The woman who built financial ‘weapon of mass destruction’
In September of 2008, The Guardian wrote this article, prominently featuring Blythe Masters:
In the article below we said that Blythe Masters of JP Morgan developed the credit derivatives which were at the heart of the current financial crisis. We apologise for unfairly failing to give her an adequate opportunity to respond and for making inaccurate personal references about her. The guide to which we referred was a general guide to credit derivatives and not just about those she created; she was 34, rather than 35, when she became chief financial officer of JP Morgan; and she was not working in hospital before having her baby, but viewing financial data to pass the time.
If Warren Buffett is to be believed in his verdict that derivatives are “financial weapons of mass destruction” then Blythe Masters is one of the destroyers of worlds.

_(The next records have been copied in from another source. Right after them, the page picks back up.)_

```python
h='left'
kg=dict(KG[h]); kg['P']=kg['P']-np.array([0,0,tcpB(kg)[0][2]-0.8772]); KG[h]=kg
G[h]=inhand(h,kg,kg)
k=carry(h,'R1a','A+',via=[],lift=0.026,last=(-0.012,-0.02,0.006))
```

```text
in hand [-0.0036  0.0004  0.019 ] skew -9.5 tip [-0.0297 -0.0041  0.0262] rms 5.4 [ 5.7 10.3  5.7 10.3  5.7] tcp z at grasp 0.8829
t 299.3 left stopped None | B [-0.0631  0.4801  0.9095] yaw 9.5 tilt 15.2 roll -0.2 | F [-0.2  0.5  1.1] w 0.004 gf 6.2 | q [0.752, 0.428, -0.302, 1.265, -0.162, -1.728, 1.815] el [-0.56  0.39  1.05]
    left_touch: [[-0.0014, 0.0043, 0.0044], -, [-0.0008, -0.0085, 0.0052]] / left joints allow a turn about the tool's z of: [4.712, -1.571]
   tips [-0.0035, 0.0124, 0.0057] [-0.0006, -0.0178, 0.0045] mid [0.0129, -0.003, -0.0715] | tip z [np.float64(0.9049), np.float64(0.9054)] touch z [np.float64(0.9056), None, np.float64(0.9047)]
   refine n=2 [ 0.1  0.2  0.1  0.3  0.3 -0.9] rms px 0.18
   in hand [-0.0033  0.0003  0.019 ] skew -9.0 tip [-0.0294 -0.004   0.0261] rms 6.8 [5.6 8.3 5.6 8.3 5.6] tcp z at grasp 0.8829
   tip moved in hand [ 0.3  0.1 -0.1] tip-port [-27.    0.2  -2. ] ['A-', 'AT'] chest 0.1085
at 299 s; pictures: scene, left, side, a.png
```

British-born Masters is one of the most powerful women on Wall Street and is widely recognised as one of an elite group dubbed the “JP Morgan mafia” that fostered the creation of the complex credit derivatives at the heart of the current crisis ripping through Wall Street. Many of the highly qualified mathematicians and academics who worked on the credit derivatives market in the early days have gone on to run hedge funds and into high-powered jobs at other investment banks, but most of them started out at JP Morgan.
Masters sees things slightly differently. In a brief email exchange with the Guardian, she said: “I do believe CDSs [credit default swaps] have been miscast, much as poor workmen tend to blame their tools.”
In 1997, she and a team developed many of the credit derivatives that were intended to remove risk from companies’ balance sheets. The idea was to separate the default risk on loans from the loans themselves.
The risk would be moved into an off-balance sheet vehicle. The product was called Bistro, otherwise known as broad index secured trust offering.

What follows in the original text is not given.